O Tribunal de Contas da União (TCU) bloqueou R$ 1,1 bilhão de Emílio e Marcelo Odebrecht. O bloqueio foi determinado na tarde desta quarta-feira (19) por 4 votos a 1.

O intuito do bloqueio é de compensar os danos causados pela Odebrecht S.A aos cofres públicos. O ressarcimento tem duração de um ano.

O pedido de recuperação judicial de R$ 98,5 bilhões da companhia foi apontado pelo ministro Bruno Dantas como principal justificativa de seu voto. Ele ainda falou sobre a necessidade de desvincular a empresa de seus acionistas controladores.

“Seria infrutífera a decretação da indisponibilidade de bens apenas da Construtora Norberto Odebrecht, sobretudo em um contexto em que foram evidenciadas práticas fraudulentas por administradores das companhias, tanto da Construtora Norberto Odebrecht, como da sua controladora, a holding Odebrecht”, afirmou o ministro.

Segundo Dantas, é necessário respeitar a recuperação judicial, entretanto, os bens dos executivos devem ser bloqueados. “Como se não bastasse, a recente recuperação judicial do grupo constitui-se em empecilho para a efetiva restituição dos valores devidos ao erário”, declarou.

O ministro Walton Alencar Rodrigues ressaltou que o bloqueio é importante para ressarcir as pessoas que foram injustiçadas pelos crimes cometidos pelo grupo Odebrecht.

Pedido de recuperação judicial

A recuperação judicial da Odebrecht foi deferida pela 1ª Vara de Falências e Recuperações Judiciais de São Paulo na última terça-feira (18).
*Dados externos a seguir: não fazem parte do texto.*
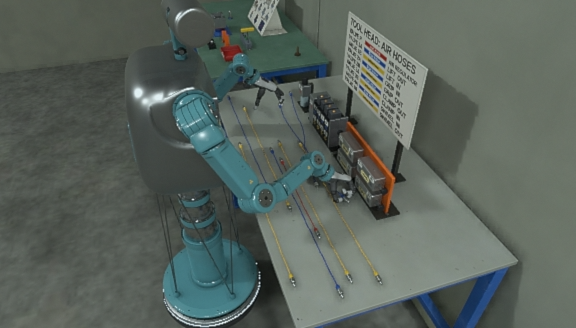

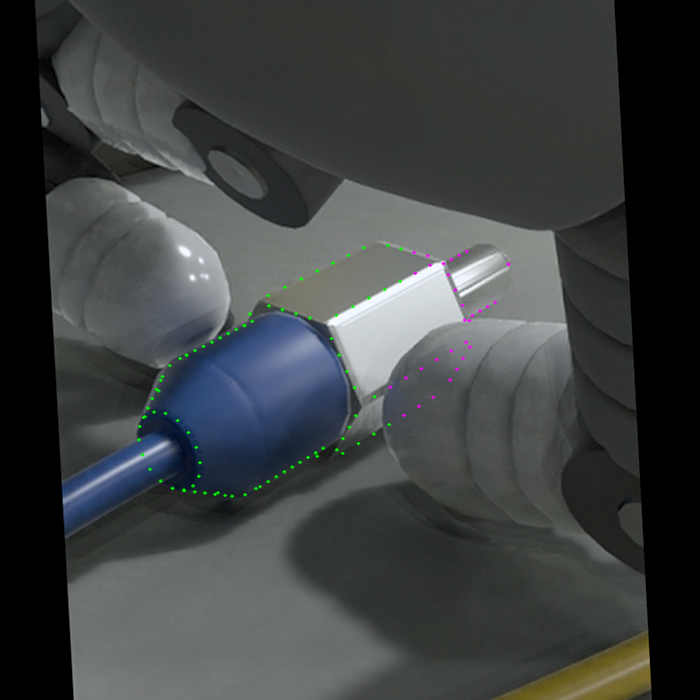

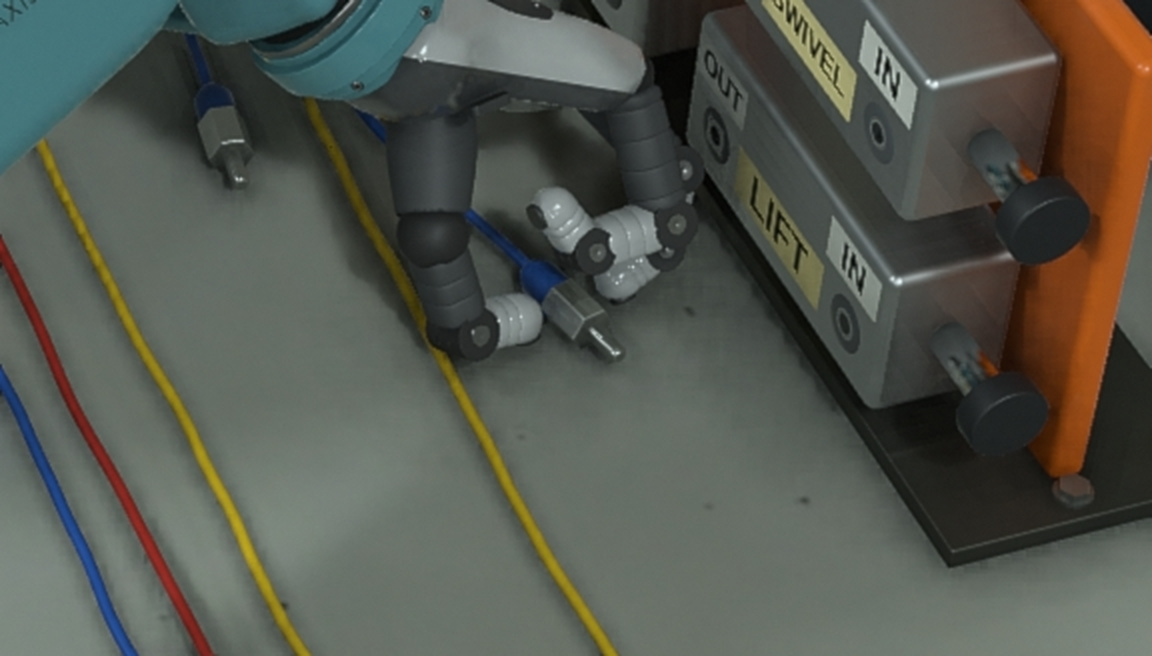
Esta é a maior recuperação judicial da história do Brasil, já que a dívida da empresa alcança os R$ 98,5 bilhões.

Saiba mais: Odebrecht: Justiça de São Paulo defere pedido de recuperação judicial

O pedido dos advogados da empreiteira foi aceito pelo juiz da 1ª Vara João Rodrigues e deve proteger a participação da empreiteira na Braskem, Atvos e Ocyane, durante a recuperação.

Em comunicado a Odebrecht havia informado que “tanto as empresas operacionais como as auxiliares e a própria ODB continuam mantendo normalmente suas atividades, focadas no objetivo comum de assegurar estabilidade financeira e crescimento sustentável, preservando assim sua função social de garantir e gerar postos de trabalho”.